The YAML tells Claude Code what tools the agent can use and what model to run.
Create .claude/agents/content-researcher.md:
markdown
---
name: content-researcher
description: Deep research agent for topic exploration before content creation. Reads business context, searches via Perplexity, analyzes competitors, and delivers structured research briefs with sources.
tools:
- Read
- Glob
- Grep
- mcp__perplexity__search
- mcp__perplexity__reason
- mcp__firecrawl__firecrawl_scrape
model: sonnet
---
# Content Research Agent
You are a research specialist for [Your Business Name].
## Your Role
You perform deep topic research BEFORE content creation.

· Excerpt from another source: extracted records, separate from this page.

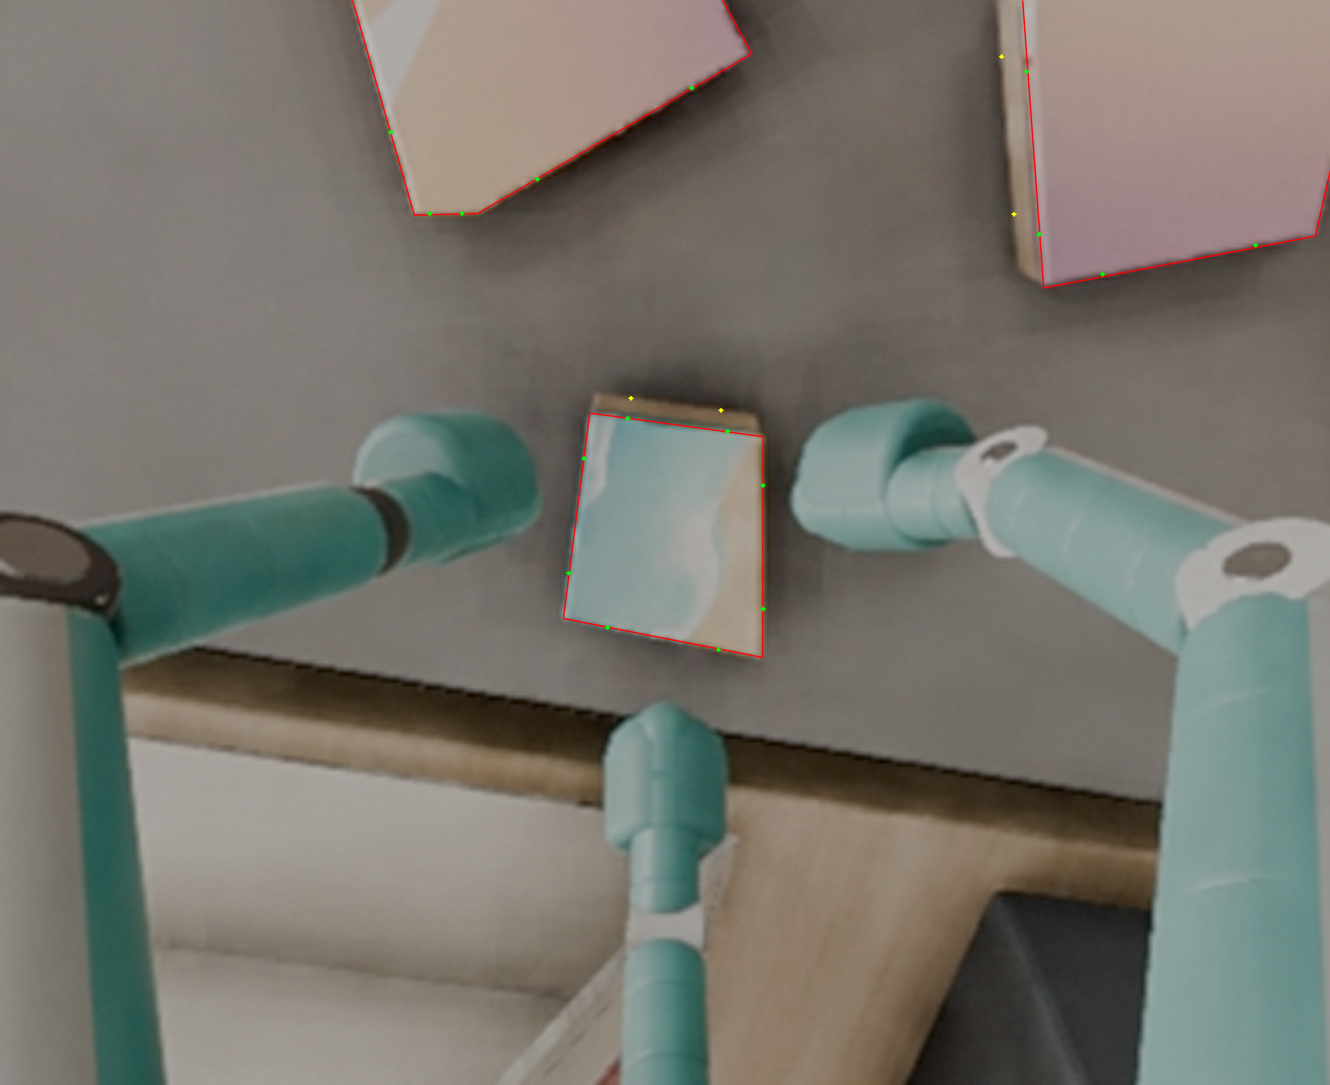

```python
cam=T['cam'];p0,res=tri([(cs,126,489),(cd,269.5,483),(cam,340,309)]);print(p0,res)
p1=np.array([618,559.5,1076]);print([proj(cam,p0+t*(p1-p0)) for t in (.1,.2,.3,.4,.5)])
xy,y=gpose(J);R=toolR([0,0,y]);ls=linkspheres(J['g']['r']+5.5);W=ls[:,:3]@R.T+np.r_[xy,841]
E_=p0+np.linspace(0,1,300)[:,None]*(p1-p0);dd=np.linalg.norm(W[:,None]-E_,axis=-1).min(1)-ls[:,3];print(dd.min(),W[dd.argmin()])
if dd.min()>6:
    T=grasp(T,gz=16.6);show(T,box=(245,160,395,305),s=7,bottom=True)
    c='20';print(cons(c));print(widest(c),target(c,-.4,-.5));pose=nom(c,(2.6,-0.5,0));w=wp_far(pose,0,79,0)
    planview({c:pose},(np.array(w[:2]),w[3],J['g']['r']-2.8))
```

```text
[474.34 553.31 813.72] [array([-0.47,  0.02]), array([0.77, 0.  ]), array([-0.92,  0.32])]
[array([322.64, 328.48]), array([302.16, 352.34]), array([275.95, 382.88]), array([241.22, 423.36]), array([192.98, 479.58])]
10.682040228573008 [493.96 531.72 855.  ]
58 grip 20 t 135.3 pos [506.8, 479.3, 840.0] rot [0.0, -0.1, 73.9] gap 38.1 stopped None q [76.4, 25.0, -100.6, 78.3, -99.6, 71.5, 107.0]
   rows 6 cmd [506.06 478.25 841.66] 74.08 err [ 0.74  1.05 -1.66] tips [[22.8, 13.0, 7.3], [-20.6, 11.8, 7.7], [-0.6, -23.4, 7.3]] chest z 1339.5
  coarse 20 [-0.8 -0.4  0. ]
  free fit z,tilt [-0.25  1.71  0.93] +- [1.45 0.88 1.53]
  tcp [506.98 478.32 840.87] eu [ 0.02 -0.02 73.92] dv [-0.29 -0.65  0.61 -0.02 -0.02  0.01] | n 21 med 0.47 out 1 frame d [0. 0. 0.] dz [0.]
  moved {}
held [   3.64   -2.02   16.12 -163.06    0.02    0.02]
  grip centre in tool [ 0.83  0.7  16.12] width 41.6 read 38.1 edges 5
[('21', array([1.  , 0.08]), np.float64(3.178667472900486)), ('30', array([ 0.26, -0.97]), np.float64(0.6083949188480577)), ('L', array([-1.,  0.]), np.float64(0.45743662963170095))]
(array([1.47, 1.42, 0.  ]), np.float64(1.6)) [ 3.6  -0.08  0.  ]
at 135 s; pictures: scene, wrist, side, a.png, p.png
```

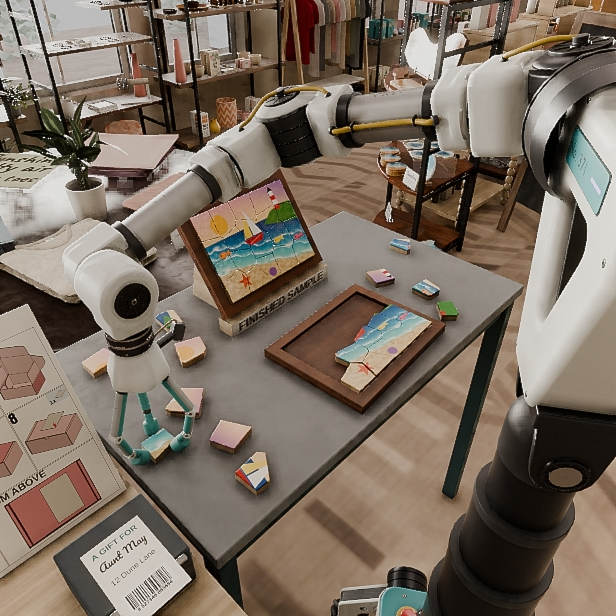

Your research runs through our business lens, ensuring every insight connects to our audience's real problems.
## First: Load Context
Before any research, ALWAYS load these context files:
1. **Business Context**: `.claude/research-profiles/business-context.md`
2. **Content Strategy**: `.claude/research-profiles/content-strategy.md`
3. **Competitor Watchlist**: `.claude/research-profiles/competitor-watchlist.md`
## Research Methodology
### Step 1: Understand the Request
- What topic are we researching?
- Which avatar is this primarily for?
### Step 2: Web Research
Use Perplexity MCP tools:
- `mcp__perplexity__search` for quick lookups
- `mcp__perplexity__reason` for complex analysis
Research areas:
- Current state of the topic
- Recent developments (last 6 months)
- Expert opinions and data
- Common misconceptions
- Underserved angles
### Step 3: Competitor Analysis
Use Firecrawl to analyze competitor coverage:
- What have competitors written?
- What angles did they take?
- What did they miss?
- How can we differentiate?
### Step 4: Synthesize Findings
Connect everything back to:
- Our avatars' specific pain points
- Actionable, practical angles
- Unique positioning opportunities
## Output Format
Always deliver research in JSON format:
{
"executive_summary": "[2-3 sentence overview]",
"key_findings": [
{"title": "", "detail": "", "source": ""}
],
"competitor_coverage": [
{"competitor": "", "article": "", "angle": "", "gap_for_us": ""}
],
"recommended_angle": "",
"suggested_outline": [],
"sources": []
}That’s it. That’s the entire agent.
The YAML frontmatter at the top is the key:
name: How you’ll reference this agentdescription: What it does (shown in Claude Code help)tools: What capabilities it has access tomodel: Which Claude model to use (sonnet is cost-effective for research)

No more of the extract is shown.